A broad introduction...
If you have your sights set on becoming the new Kelly Hoppen, then perhaps a broad overview of soft furnishings is a good place to start. Remember, good design will inject a large dose of wow factor and comfort into your home and boost its saleability to potential buyers if you are planning to sell. Generally taking place as a series of part time, evening classes, these all round courses will introduce you to a number of key soft furnishing techniques including how to make curtains, cushions, blinds, tiebacks and pelmets. You will learn the correct way to measure and estimate fabrics, layout, cutting, making up, pattern matching and hand sewing. Check course details and requirements, although most soft furnishing courses of this type are aimed at the complete beginner and the more advanced learner alike, with projects tailored to both. Sewing machine and hand sewing skills are an advantage but not always an essential – but again, do check before you start. You will leave the course having learnt how to make a variety of beautiful soft furnishings for your home to a really professional standard. And just think you will be able to revamp your home, season after season, with a brand new set of tailor made curtains and bespoke cushions – and be the envy of all your neighbours!
Or something more specific...
Whether you are a beginner or a design professional, why not enrol on a specific soft furnishings course where you can learn something new and exciting. A week long digital embroidery course for example is great for those from a textiles, fashion, graphics or decorative arts background. You might simply be an enthusiastic amateur who wishes to learn the basics of the multi-head machine and digital design software and create beautiful embroidery samples. There are also a number of beginners’ hand embroidery courses where you can learn ribbon work, smocking, appliqué and a range of basic stitches amongst others, as well as the delightfully named 'haute couture embroidery' using sumptuous materials like organza and silk dupion.
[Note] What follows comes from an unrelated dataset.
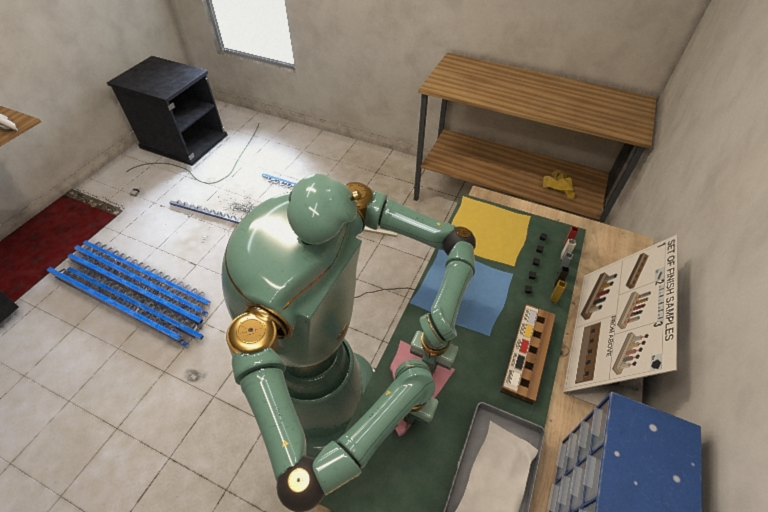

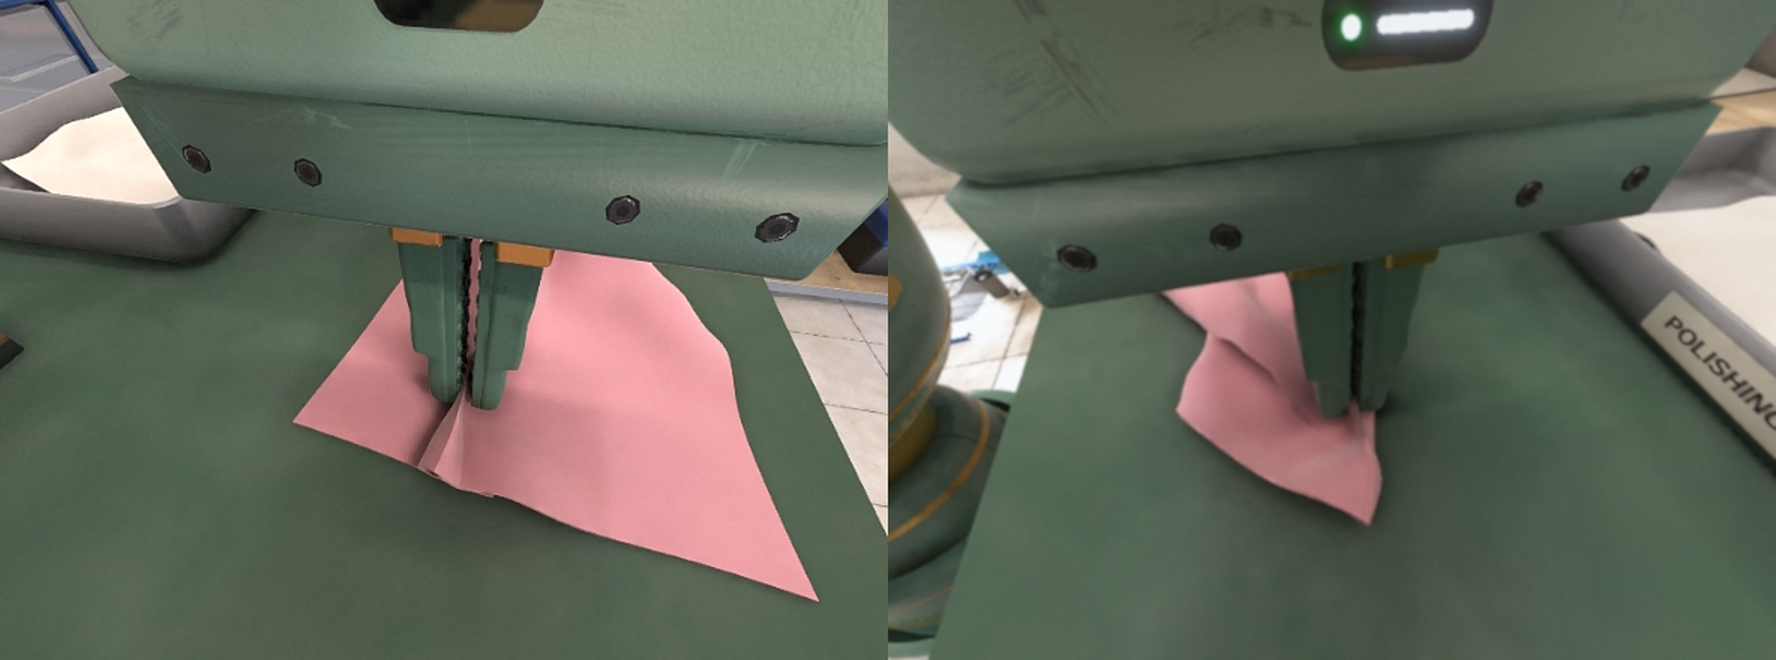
How about a dip-dyeing class, an evening course on patchwork quilts or a day workshop learning how to create corsages from silk flowers – all of which will add a touch of bespoke luxury to your home accessories and your wardrobe if you wish!
And, judging by the huge array of felting courses on offer, who would imagine that this humble cloth is so versatile, practical and totally on-trend? A short felting taster course will show you how to make a felted woollen item in one day – either a small bag, corsage, scarf or purse – and embellish it with a stunning embroidery stitches. Other felt making courses will teach you essential felt making techniques (including the wet method with hot water and soap and needle felting) and how to turn your fabric into a beautiful design to take home.
Don't forget, there is a soft furnishings course to suit all abilities, experiences and desires. Should you wish to learn fabric printing, silk painting and lace making, or knitting, crocheting and how to make a Roman blind, these are fun, short courses where you will meet a new group of people and learn a clutch of creative and useful skills at the same time.
Five top interior designers
Check out these five top interior design gurus for masses of inspiration on soft furnishings:
Kelly Hoppen: Internationally-acclaimed interior designer, Kelly Hoppen, is known for her cool neutrals, clean lines, classic furniture and subtle fusion of East meets West. She has also had a stint as a Dragon in TV programme Dragon's Den.
Michael Reeves: Neutral, chic interiors are the trademark of Michael Reeves, As well as working on interior design commissions for private homes and commercial buildings around the globe, he sells his own range of sofas, tables and rugs from his Pimlico Road showroom in London.
Charlotte Crosland: The work of interior designer Charlotte Crosland is all about comfort and colour – big bold splashes of patterned wallpaper, opulent lighting and rich, textured fabrics. With three children of her own, Charlotte has also become a specialist in interiors for families.
Louise Bradley: Louise Bradley's signature style is a byword in luxury. She creates beautiful, functional spaces tailored to the client's needs and wishes. Her own collection of furniture and accessories ranges from simple gold bowls to silver leaf cabinets and decadent crystal chandeliers.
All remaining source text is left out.